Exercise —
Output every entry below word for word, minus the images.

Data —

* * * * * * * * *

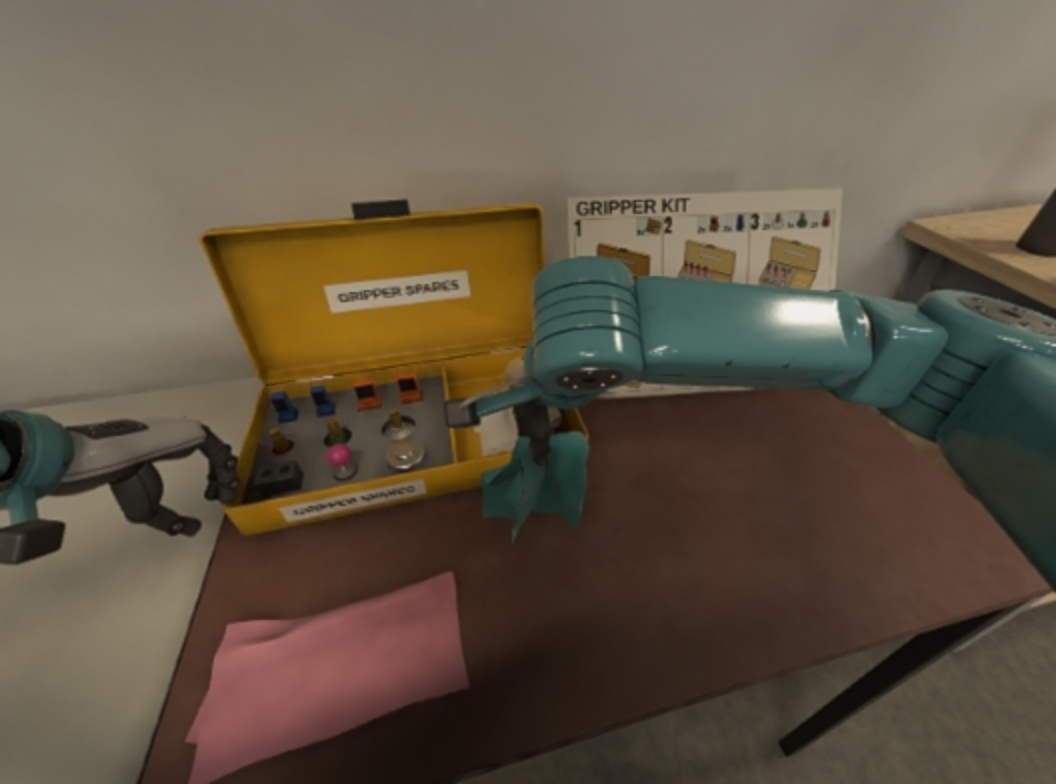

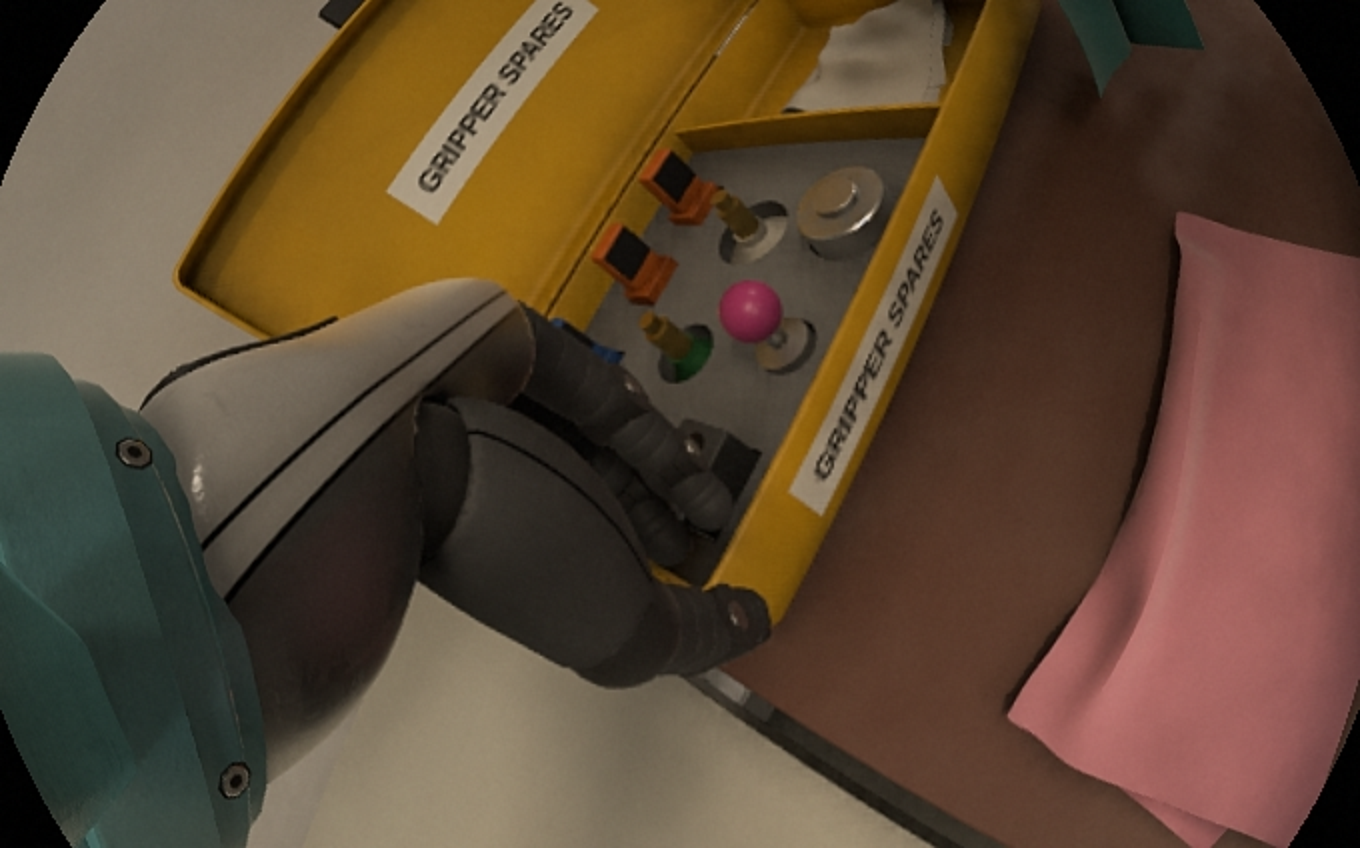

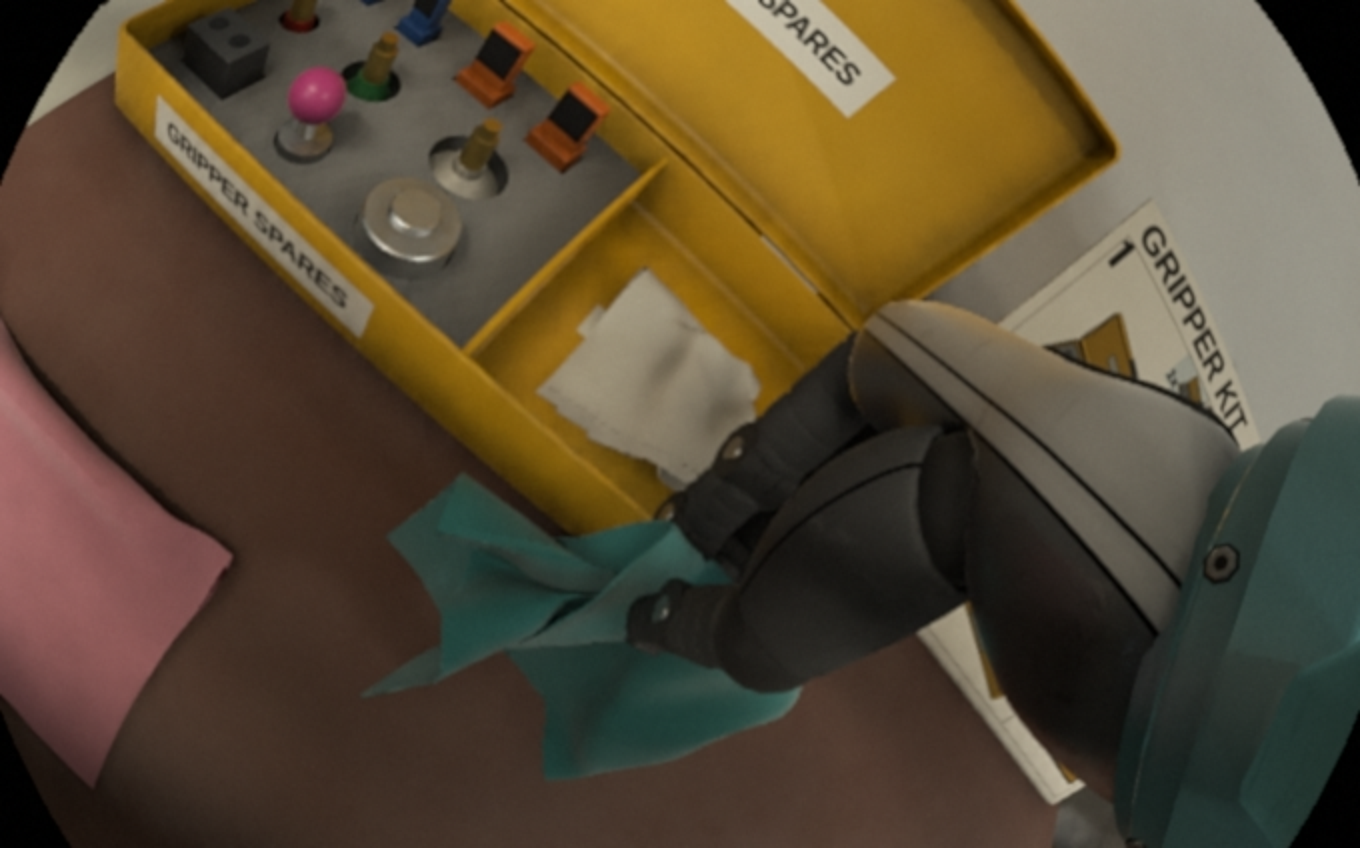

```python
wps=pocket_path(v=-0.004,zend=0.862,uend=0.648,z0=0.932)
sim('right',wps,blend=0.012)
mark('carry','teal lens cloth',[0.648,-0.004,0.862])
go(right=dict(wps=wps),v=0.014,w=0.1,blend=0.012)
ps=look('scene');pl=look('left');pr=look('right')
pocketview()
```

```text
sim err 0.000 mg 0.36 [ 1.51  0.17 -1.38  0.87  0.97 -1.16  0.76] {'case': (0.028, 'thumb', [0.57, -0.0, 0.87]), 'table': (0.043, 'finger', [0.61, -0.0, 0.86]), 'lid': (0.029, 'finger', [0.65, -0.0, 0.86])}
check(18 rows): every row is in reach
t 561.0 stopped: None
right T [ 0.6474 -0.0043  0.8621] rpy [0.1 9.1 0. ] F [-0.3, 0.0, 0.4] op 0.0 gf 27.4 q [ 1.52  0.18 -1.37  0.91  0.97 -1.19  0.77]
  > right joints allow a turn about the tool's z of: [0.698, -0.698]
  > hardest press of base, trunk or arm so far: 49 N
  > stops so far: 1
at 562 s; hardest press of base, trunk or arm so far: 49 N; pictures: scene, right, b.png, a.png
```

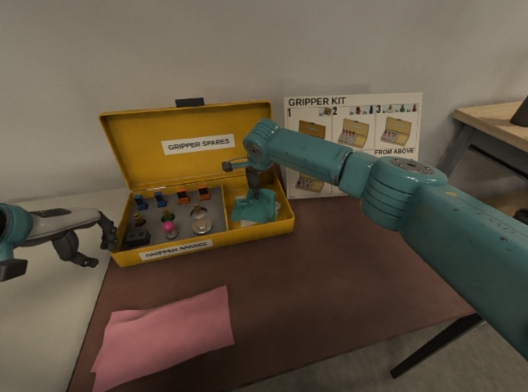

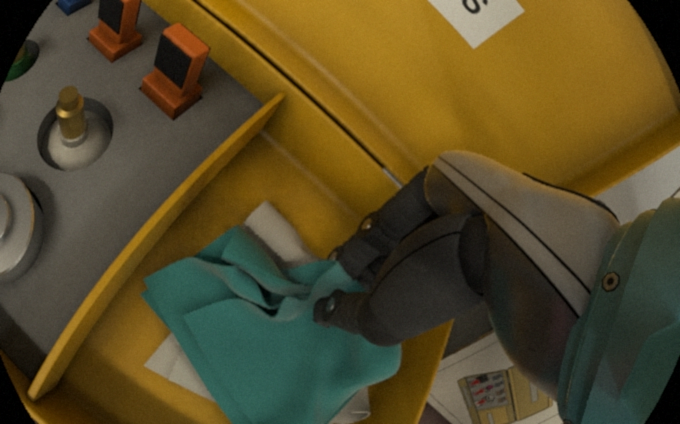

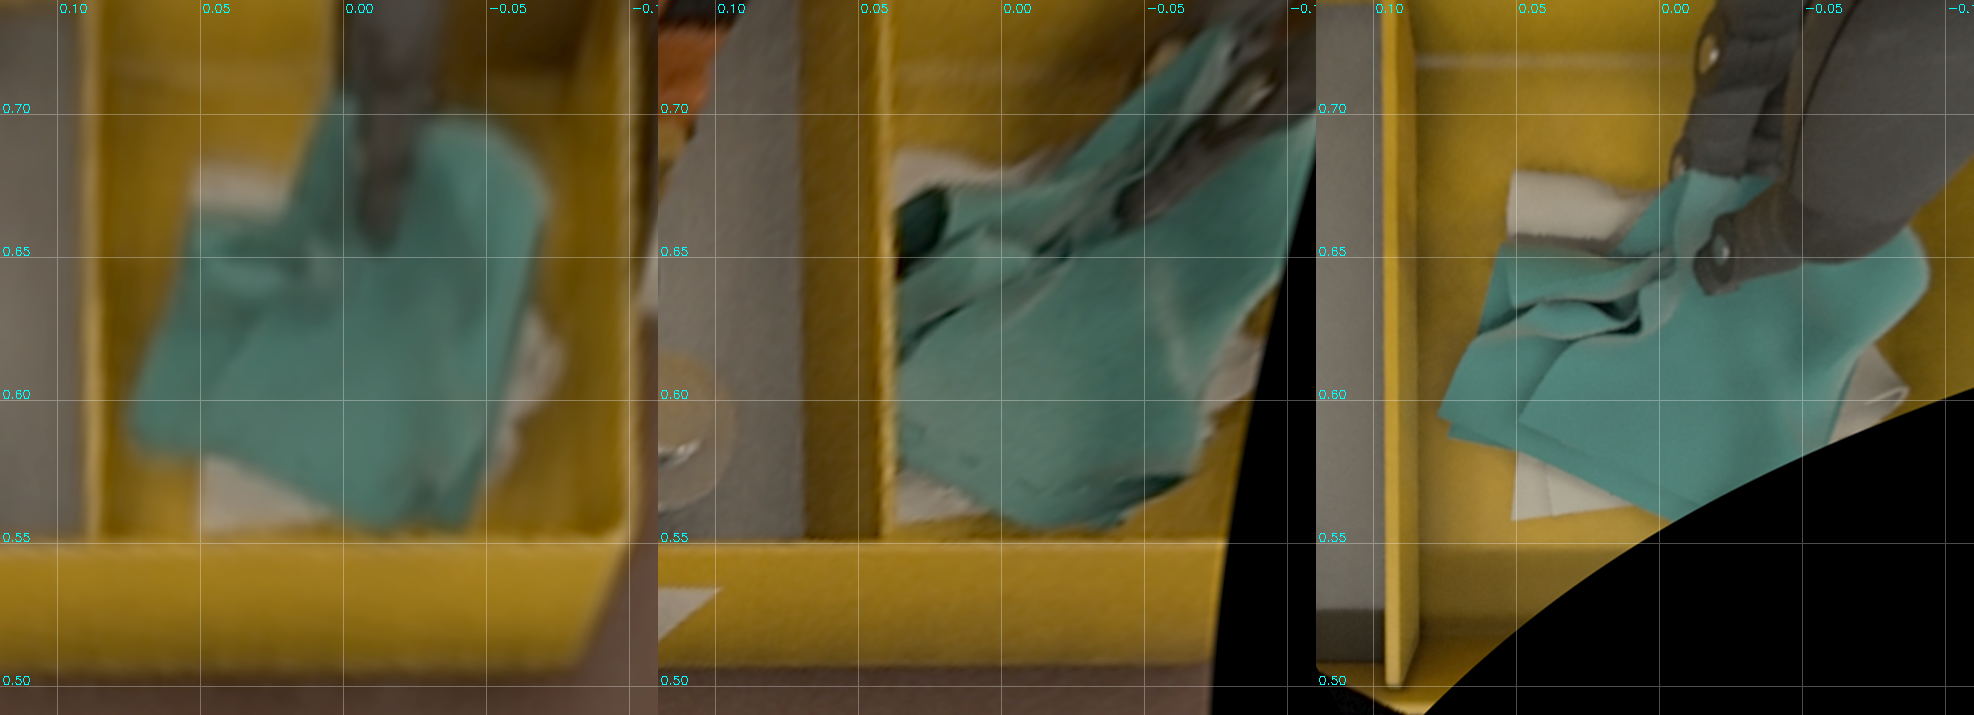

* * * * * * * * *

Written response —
```python
wps=pocket_path(v=-0.004,zend=0.862,uend=0.648,z0=0.932)
sim('right',wps,blend=0.012)
mark('carry','teal lens cloth',[0.648,-0.004,0.862])
go(right=dict(wps=wps),v=0.014,w=0.1,blend=0.012)
ps=look('scene');pl=look('left');pr=look('right')
pocketview()
```

```text
sim err 0.000 mg 0.36 [ 1.51  0.17 -1.38  0.87  0.97 -1.16  0.76] {'case': (0.028, 'thumb', [0.57, -0.0, 0.87]), 'table': (0.043, 'finger', [0.61, -0.0, 0.86]), 'lid': (0.029, 'finger', [0.65, -0.0, 0.86])}
check(18 rows): every row is in reach
t 561.0 stopped: None
right T [ 0.6474 -0.0043  0.8621] rpy [0.1 9.1 0. ] F [-0.3, 0.0, 0.4] op 0.0 gf 27.4 q [ 1.52  0.18 -1.37  0.91  0.97 -1.19  0.77]
  > right joints allow a turn about the tool's z of: [0.698, -0.698]
  > hardest press of base, trunk or arm so far: 49 N
  > stops so far: 1
at 562 s; hardest press of base, trunk or arm so far: 49 N; pictures: scene, right, b.png, a.png
```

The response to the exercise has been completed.